MECHANISMS OF EPIDERMAL HOMEOSTASIS AND EARLY NEOPLASIA
 PROJECT SUMMARY
 Changes in cell metabolites and Ras signaling control epidermal homeostasis and neoplasia,
however, the regulators involved are incompletely defined. Using large-scale metabolomic analyses
during epidermal differentiation, AR43799 uncovered an essential role for accumulation of free
intracellular glucose. These data support a model in which a specific glucose importer, SGLT1, and
a glucose-binding transcription factor, IRF6, anchor a pro-differentiation positive feedback loop in
epidermis that is disrupted in early neoplasia. In parallel efforts, proximity proteomics followed by
knockouts identified new protein transporters essential for the trafficking and function of KRAS,
HRAS, and NRAS. These transporters included SNARE and non-SNARE proteins; among the latter
is LZTR1, a Golgi-localized protein mutated in the skin-affecting RASopathy, Noonan syndrome.
This AR43799 competing renewal will define the function of these new glucose mediators and Ras
transporters in both homeostasis and early neoplastic progression in the epidermis.
 First, we will characterize candidate glucose effectors to define the role of intracellular glucose
accumulation in epidermal homeostasis and neoplasia. The postulated glucose-enabled positive
differentiation feedback loop centered on SGLT1 and IRF6 will be disrupted in epidermal tissue and
impacts on homeostasis quantified. Based on the finding that epidermal cancers suppress SGLT1
and IRF6 levels, that both are required for differentiation gene induction, and that Ras suppresses
glucose levels in normal cells, we will also define the impacts of perturbing these glucose-linked
regulators, as well as glucose homeostasis itself, on early Ras-driven neoplastic progression in
epidermis.

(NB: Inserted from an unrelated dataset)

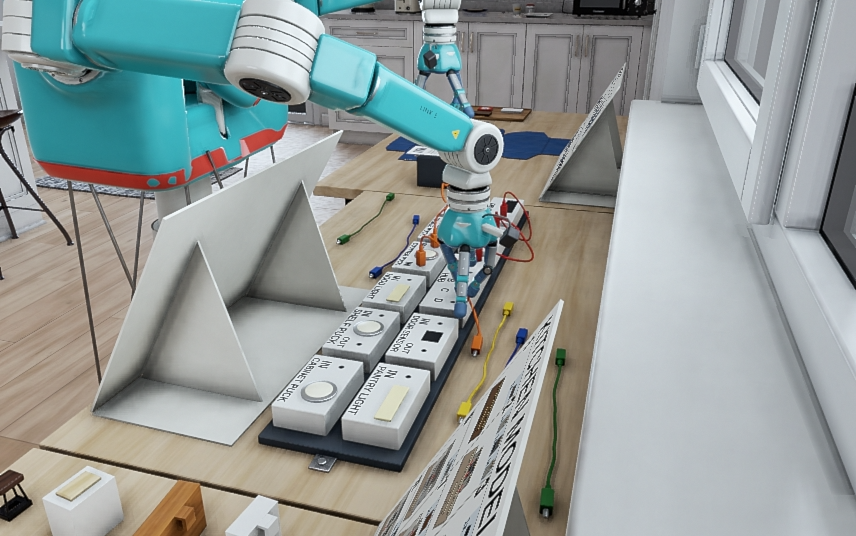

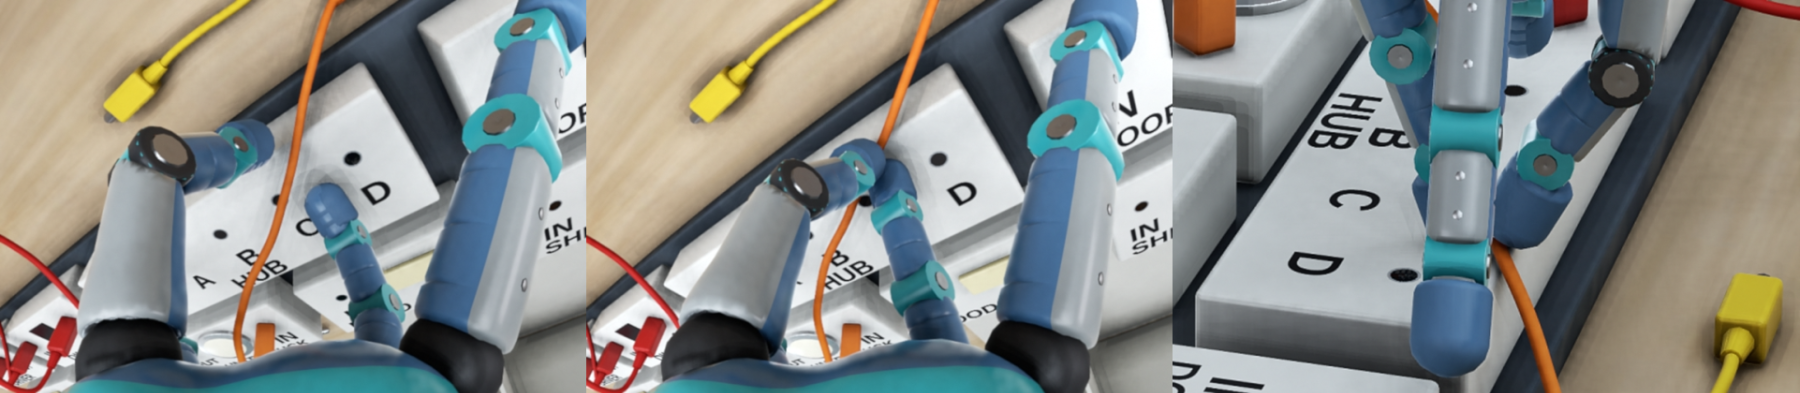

Aim I will test the hypothesis that a glucose-regulated SGLT1-IRF6 positive feedback
mechanism enables epidermal differentiation and opposes early neoplastic progression.
 Second, we will characterize new transporters in Ras-mediated control of epidermal homeostasis
and neoplasia. Preliminary studies identified SNARE transporters that specifically deliver KRAS to
its plasma membrane site of signaling. To define the full set of transporters required for each Ras
isoform, the impact of deleting each putative transporter on individual Ras isoform trafficking and
signaling will be assessed in normal keratinocytes. The impact of each transporter on Ras-isoform
enabled epidermal tissue homeostasis and, separately, early epidermal neoplasia, will also be
examined in vivo. Aim II will test the hypothesis that Ras isoform-specific transporters, are essential
for Ras action in epidermal homeostasis and neoplastic progression.
 At the end of proposed funding, this effort will define the function of newly identified glucose
regulators and Ras transporters in epidermal homeostasis and early neoplasia.

## Key facts

- **NIH application ID:** 10019325
- **Project number:** 5R01AR043799-22
- **Recipient organization:** STANFORD UNIVERSITY
- **Principal Investigator:** PAUL KHAVARI
- **Activity code:** R01 (R01, R21, SBIR, etc.)
- **Funding institute:** NIH
- **Fiscal year:** 2020
- **Award amount:** $472,026
- **Award type:** 5
- **Project period:** 1996-08-05 → 2024-06-30

## Primary source

NIH RePORTER: https://reporter.nih.gov/project-details/10019325

## Citation

> US National Institutes of Health, RePORTER application 10019325, Mechanisms of Epidermal Homeostasis and Early Neoplasia (5R01AR043799-22). Retrieved via AI Analytics 2026-05-23 from https://api.ai-analytics.org/grant/nih/10019325. Licensed CC0.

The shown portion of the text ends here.